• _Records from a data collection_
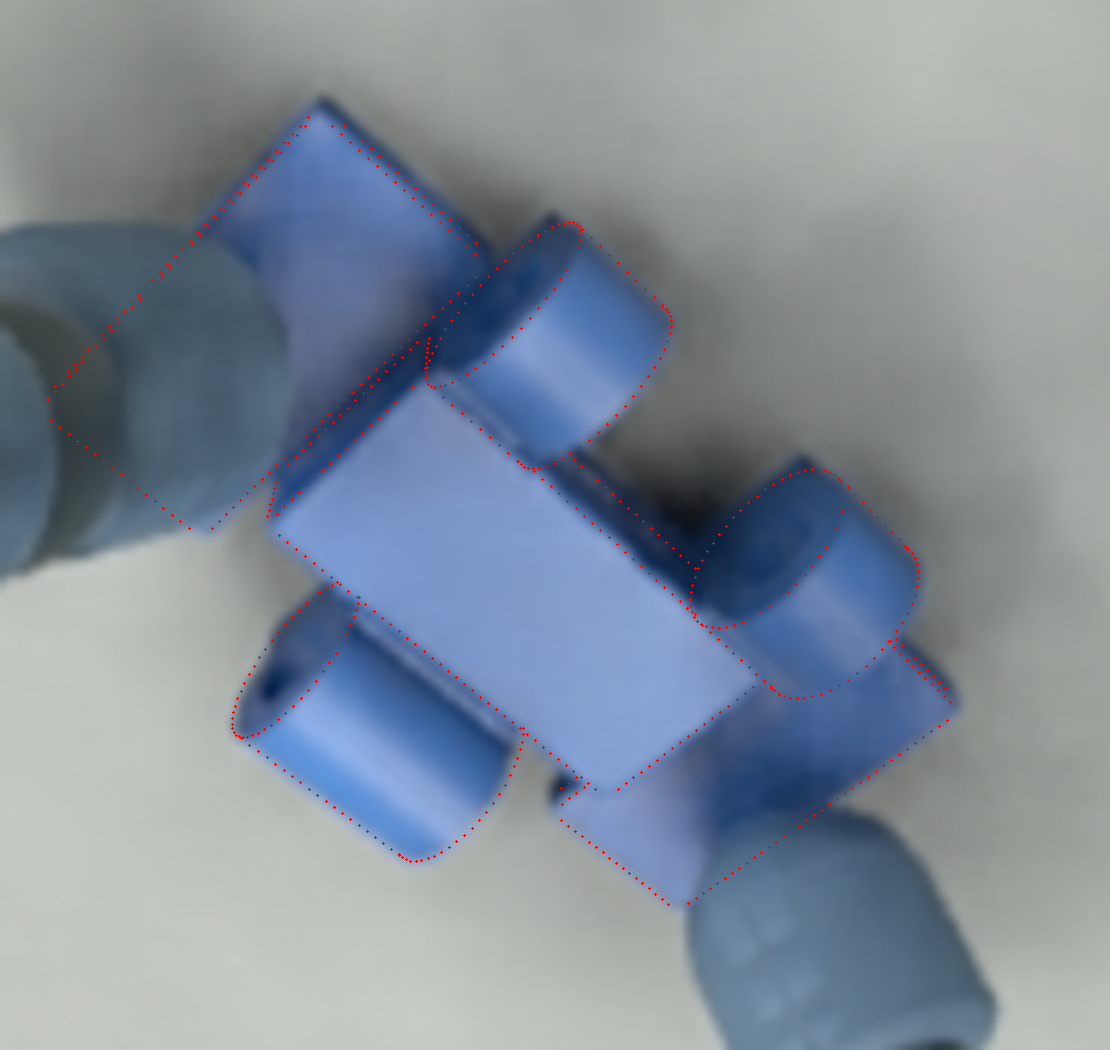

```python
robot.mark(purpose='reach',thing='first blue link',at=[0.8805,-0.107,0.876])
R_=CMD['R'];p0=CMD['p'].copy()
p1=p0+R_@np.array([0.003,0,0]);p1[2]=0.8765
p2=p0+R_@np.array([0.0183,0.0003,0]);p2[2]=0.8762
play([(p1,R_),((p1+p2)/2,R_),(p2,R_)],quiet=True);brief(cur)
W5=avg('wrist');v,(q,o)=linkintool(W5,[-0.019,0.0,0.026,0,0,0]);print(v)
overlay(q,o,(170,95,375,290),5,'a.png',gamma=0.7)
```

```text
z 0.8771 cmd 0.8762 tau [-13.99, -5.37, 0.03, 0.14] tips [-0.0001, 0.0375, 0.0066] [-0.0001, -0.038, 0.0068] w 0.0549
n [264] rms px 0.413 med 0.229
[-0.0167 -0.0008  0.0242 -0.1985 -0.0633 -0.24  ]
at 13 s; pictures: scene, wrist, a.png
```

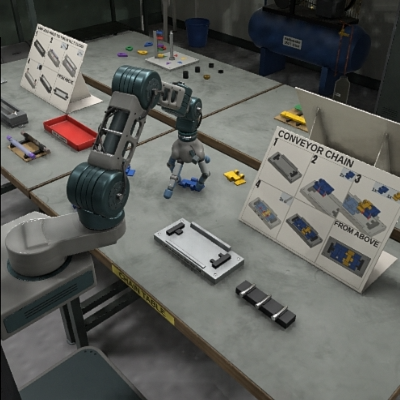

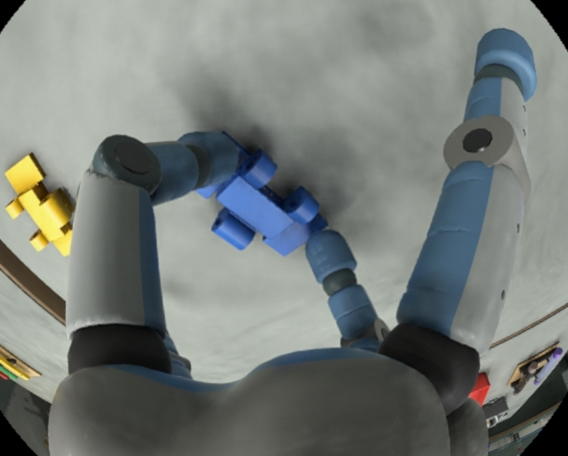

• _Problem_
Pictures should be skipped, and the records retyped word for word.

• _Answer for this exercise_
```python
robot.mark(purpose='reach',thing='first blue link',at=[0.8805,-0.107,0.876])
R_=CMD['R'];p0=CMD['p'].copy()
p1=p0+R_@np.array([0.003,0,0]);p1[2]=0.8765
p2=p0+R_@np.array([0.0183,0.0003,0]);p2[2]=0.8762
play([(p1,R_),((p1+p2)/2,R_),(p2,R_)],quiet=True);brief(cur)
W5=avg('wrist');v,(q,o)=linkintool(W5,[-0.019,0.0,0.026,0,0,0]);print(v)
overlay(q,o,(170,95,375,290),5,'a.png',gamma=0.7)
```

```text
z 0.8771 cmd 0.8762 tau [-13.99, -5.37, 0.03, 0.14] tips [-0.0001, 0.0375, 0.0066] [-0.0001, -0.038, 0.0068] w 0.0549
n [264] rms px 0.413 med 0.229
[-0.0167 -0.0008  0.0242 -0.1985 -0.0633 -0.24  ]
at 13 s; pictures: scene, wrist, a.png
```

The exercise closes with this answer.